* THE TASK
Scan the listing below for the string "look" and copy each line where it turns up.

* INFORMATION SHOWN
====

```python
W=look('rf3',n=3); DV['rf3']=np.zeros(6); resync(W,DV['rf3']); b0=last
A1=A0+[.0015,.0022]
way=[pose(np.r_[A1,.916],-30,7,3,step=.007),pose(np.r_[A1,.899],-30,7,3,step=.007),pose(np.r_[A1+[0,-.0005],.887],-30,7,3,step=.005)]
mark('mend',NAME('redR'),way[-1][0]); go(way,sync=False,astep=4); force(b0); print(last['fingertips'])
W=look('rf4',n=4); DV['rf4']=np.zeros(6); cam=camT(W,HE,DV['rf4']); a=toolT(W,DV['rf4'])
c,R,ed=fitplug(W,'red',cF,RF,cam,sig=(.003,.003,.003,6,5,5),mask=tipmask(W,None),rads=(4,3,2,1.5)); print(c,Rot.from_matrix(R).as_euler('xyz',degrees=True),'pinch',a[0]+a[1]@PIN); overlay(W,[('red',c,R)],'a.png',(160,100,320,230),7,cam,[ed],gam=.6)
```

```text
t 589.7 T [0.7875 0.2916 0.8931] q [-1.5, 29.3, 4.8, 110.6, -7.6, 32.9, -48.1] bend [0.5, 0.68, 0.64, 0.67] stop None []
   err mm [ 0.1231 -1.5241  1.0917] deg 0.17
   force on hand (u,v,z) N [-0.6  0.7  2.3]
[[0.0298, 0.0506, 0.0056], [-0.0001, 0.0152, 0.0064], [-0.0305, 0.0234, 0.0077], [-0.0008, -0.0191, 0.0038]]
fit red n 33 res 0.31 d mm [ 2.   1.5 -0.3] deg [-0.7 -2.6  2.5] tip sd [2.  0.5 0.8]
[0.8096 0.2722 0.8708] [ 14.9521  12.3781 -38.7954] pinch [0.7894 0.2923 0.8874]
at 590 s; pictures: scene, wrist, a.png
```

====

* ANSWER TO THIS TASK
W=look('rf3',n=3); DV['rf3']=np.zeros(6); resync(W,DV['rf3']); b0=last
W=look('rf4',n=4); DV['rf4']=np.zeros(6); cam=camT(W,HE,DV['rf4']); a=toolT(W,DV['rf4'])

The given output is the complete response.